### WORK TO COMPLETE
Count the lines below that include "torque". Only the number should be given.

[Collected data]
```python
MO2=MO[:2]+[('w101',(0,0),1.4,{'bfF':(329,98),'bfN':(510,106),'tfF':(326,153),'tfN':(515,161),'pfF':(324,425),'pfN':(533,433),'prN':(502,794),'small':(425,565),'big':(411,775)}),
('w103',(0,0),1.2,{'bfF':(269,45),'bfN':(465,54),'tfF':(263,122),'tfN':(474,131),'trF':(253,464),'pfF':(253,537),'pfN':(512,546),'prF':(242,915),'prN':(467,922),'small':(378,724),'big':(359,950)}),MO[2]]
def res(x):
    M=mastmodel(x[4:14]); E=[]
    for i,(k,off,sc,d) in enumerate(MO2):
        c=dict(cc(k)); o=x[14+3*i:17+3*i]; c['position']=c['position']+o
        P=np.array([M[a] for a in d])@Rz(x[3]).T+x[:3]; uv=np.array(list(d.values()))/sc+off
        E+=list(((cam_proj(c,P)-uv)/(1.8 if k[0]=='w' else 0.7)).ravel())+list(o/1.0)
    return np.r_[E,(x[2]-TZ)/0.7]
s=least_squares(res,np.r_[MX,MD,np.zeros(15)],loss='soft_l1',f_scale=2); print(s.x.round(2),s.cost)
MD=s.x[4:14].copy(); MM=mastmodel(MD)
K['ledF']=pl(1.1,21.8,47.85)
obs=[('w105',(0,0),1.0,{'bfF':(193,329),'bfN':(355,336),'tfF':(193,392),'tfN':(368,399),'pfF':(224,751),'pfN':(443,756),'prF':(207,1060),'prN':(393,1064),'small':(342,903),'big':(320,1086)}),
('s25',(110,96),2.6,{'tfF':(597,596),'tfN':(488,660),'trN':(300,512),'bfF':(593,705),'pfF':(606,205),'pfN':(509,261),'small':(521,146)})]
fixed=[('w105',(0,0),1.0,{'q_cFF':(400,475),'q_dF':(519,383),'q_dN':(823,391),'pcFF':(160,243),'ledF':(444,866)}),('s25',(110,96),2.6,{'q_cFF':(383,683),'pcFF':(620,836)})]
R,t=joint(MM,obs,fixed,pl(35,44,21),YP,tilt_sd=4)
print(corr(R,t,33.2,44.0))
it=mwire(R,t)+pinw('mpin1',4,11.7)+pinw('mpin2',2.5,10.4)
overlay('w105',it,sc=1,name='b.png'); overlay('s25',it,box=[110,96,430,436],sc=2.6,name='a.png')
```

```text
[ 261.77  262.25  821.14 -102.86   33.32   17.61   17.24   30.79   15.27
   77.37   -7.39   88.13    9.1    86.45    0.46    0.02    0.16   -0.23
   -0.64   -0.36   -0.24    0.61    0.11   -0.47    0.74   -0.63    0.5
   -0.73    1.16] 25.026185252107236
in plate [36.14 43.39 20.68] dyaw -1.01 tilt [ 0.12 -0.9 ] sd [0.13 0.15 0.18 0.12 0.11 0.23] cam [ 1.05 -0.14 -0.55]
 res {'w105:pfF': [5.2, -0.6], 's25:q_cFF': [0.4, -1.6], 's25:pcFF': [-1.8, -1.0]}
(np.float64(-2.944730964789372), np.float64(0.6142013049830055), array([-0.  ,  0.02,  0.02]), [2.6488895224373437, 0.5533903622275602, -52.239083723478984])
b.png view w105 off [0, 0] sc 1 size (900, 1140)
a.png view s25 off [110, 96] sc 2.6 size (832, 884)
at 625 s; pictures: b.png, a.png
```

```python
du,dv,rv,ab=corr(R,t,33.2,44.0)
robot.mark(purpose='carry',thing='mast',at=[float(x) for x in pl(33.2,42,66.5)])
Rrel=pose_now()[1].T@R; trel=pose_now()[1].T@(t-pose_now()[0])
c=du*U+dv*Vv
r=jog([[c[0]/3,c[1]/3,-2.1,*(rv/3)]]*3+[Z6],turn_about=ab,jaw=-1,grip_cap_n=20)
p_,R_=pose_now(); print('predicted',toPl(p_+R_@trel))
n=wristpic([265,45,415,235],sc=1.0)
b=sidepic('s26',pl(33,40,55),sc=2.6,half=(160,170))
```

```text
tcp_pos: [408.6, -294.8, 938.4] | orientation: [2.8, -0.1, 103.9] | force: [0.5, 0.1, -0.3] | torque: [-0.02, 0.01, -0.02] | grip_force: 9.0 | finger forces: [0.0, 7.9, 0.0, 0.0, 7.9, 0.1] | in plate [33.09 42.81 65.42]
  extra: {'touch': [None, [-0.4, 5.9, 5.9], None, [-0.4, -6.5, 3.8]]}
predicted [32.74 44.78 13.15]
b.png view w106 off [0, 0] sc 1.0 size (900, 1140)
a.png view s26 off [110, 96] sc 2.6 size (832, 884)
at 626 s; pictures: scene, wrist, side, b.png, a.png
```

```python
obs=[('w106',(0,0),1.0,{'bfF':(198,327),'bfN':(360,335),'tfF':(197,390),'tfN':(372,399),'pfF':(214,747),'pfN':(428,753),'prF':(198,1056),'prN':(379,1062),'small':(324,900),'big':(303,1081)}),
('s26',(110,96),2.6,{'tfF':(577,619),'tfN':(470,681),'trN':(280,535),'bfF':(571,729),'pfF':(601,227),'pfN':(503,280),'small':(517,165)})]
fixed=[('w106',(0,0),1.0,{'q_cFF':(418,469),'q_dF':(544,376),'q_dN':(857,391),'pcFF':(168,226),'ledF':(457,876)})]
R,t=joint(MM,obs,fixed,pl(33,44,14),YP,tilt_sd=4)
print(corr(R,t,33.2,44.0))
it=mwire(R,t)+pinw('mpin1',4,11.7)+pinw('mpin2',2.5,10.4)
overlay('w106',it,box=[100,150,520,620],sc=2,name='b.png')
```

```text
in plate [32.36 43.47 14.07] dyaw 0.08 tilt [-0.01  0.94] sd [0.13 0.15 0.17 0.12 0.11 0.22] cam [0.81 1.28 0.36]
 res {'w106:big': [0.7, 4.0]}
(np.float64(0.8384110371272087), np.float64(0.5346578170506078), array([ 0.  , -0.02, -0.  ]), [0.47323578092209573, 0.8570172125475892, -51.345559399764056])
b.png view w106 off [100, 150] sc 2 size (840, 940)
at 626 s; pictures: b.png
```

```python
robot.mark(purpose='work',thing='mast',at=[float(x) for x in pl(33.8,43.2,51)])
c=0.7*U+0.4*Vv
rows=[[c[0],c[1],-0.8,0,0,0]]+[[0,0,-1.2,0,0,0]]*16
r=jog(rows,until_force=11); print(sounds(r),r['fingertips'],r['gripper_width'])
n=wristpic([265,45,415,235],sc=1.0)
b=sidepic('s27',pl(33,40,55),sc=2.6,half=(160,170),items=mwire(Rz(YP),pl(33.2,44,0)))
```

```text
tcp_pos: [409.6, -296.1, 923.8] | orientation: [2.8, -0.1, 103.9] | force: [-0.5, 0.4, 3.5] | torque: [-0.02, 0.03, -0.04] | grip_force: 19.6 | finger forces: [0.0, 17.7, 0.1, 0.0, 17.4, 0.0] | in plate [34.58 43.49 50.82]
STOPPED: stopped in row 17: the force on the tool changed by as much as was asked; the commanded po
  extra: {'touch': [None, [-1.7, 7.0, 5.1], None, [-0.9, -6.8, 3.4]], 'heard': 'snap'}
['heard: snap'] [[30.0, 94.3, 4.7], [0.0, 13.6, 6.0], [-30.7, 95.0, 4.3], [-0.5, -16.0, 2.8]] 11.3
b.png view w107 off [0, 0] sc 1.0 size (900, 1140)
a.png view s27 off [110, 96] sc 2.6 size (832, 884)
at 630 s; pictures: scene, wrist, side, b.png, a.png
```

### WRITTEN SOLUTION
2